2. Esta noble propensión parecía, por desgracia, haber sido manipulada por la
avaricia y el narcisismo y por la incapacidad inmadura de posponer la
gratificación. La autorregulación fracasó tan espectacularmente a la hora de
conquistar la naturaleza humana que su desaparición dio lugar a las
estratagemas estatales más intrusivas jamás concebidas. Tanto en el Reino
Unido como en los EE. UU., el gobierno está mucho más involucrado en las
minucias de la contabilidad, el comercio de acciones y la banca que hace solo
dos años.
Pero el ethos y el mito del “orden a partir del caos”, con sus defensores también
en las ciencias exactas, eran más profundos que eso. La cultura misma del
comercio fue profundamente impregnada y transformada. No es de extrañar que
Internet, una red caótica con un modus operandi anárquico, floreciera en estos
tiempos.
La revolución de las puntocom tuvo menos que ver con la tecnología que con las
nuevas formas de hacer negocios: mezclar innumerables ingredientes
irreconciliables, revolver bien y esperar lo mejor. Nadie, por ejemplo, ofreció un
modelo lineal de ingresos de cómo traducir "globos oculares", es decir, el número
de visitantes a un sitio web, en dinero ("monetización"). Se sostuvo
dogmáticamente como cierto que, milagrosamente, el tráfico, un fenómeno
caótico, se traducirá en ganancias, hasta ahora el resultado de un trabajo arduo.

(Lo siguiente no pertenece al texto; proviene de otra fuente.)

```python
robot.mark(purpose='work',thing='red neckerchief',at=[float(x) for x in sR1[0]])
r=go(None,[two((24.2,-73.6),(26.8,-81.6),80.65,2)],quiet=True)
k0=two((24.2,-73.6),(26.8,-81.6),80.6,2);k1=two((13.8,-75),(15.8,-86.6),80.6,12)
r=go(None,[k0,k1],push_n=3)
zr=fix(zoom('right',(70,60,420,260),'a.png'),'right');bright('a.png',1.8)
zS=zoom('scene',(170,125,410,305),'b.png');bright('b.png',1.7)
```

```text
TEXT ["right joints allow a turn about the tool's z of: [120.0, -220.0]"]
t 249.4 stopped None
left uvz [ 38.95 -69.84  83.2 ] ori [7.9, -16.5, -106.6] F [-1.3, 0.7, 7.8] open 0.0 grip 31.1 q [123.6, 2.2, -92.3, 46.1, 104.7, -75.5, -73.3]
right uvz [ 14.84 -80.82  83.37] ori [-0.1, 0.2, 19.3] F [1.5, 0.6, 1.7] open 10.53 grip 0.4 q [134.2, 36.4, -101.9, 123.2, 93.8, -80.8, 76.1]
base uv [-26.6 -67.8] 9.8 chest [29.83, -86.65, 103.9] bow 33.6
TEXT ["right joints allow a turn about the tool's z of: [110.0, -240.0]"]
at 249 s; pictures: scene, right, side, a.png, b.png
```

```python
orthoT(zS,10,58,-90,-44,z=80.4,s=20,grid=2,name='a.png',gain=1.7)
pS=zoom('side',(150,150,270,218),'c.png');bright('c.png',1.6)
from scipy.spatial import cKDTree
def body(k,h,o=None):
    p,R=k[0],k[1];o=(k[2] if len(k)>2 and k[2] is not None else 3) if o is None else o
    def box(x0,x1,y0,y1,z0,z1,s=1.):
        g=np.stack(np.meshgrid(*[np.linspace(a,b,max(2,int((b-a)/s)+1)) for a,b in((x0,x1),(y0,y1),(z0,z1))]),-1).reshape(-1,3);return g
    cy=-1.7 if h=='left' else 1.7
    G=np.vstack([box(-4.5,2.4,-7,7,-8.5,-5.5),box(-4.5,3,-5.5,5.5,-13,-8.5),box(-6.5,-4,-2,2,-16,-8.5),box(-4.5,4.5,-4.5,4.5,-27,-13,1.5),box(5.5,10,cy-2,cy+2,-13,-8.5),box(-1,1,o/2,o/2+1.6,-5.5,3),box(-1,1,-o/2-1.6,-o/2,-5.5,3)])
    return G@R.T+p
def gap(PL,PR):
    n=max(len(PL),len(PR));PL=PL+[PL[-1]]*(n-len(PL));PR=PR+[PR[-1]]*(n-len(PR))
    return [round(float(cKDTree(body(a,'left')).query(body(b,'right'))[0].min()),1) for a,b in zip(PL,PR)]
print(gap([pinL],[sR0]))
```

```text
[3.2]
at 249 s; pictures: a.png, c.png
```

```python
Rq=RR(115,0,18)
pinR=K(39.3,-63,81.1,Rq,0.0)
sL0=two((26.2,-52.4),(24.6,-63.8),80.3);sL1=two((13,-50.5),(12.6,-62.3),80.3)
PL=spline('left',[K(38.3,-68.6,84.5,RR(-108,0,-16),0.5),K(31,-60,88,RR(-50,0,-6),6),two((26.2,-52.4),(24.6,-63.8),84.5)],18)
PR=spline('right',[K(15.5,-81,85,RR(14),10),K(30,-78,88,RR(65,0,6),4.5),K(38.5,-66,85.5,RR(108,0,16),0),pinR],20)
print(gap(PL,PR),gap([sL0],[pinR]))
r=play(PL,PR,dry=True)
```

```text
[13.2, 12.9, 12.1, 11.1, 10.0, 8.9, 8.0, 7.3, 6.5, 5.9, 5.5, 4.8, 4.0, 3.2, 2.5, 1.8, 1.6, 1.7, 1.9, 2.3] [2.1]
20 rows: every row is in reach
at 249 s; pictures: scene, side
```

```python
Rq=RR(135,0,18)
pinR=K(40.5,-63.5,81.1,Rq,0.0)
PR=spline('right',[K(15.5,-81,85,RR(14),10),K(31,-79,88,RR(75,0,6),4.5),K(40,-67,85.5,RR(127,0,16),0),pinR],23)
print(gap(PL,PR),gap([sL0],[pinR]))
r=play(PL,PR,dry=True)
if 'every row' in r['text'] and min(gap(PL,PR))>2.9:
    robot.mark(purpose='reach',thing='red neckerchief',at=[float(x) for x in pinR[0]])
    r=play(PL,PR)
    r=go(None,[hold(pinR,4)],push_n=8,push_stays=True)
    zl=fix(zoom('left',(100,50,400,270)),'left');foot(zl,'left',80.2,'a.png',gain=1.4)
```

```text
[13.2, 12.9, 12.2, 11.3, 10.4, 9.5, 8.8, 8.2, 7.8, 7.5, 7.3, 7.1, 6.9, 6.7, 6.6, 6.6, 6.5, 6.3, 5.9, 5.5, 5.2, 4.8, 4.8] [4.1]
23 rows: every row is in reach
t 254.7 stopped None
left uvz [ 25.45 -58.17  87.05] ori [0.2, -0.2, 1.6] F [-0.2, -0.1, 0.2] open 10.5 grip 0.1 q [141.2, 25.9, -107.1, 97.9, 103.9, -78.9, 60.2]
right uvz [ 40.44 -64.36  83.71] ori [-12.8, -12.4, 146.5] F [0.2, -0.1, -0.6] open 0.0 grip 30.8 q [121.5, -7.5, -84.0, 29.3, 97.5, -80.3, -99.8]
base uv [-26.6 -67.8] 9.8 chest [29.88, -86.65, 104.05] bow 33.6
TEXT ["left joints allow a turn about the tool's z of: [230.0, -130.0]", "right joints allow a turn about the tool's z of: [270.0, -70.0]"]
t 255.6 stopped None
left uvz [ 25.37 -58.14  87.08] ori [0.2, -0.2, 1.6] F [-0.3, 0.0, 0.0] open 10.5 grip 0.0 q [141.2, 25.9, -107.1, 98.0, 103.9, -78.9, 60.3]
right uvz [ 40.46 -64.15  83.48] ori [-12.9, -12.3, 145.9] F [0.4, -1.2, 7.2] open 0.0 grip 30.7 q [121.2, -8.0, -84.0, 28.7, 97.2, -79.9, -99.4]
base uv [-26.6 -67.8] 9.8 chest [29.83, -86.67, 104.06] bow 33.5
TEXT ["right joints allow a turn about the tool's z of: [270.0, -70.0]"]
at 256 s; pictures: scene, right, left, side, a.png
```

La privatización en sí misma fue un acto de fe. Los activos estatales, incluidos
los servicios públicos y los proveedores de bienes públicos como la salud y la
educación, se transfirieron al por mayor a manos de maximizadores de
ganancias. La creencia implícita era que el mecanismo de precios proporcionaría
la planificación y la regulación que faltaban. En otras palabras, se suponía que
los precios más altos garantizarían un servicio ininterrumpido. Como era de
esperar, se produjeron fallas, desde las empresas de servicios públicos de
electricidad en California hasta los operadores ferroviarios en Gran Bretaña.
El desmoronamiento simultáneo de estas leyendas urbanas (el poder liberador
de la Red, los mercados autorregulados, los méritos desenfrenados de la
privatización) inevitablemente dio lugar a una reacción violenta.
El Estado ha adquirido proporciones monstruosas en las décadas posteriores a
la Segunda Guerra Mundial. Está a punto de crecer más y digerir los pocos
sectores que hasta ahora no han sido tocados. Por decir lo menos, estas no son
buenas noticias. Pero nosotros, los libertarios, defensores tanto de la libertad
individual como de la responsabilidad individual, nos lo hemos buscado al frustrar
el trabajo de ese regulador invisible: el mercado.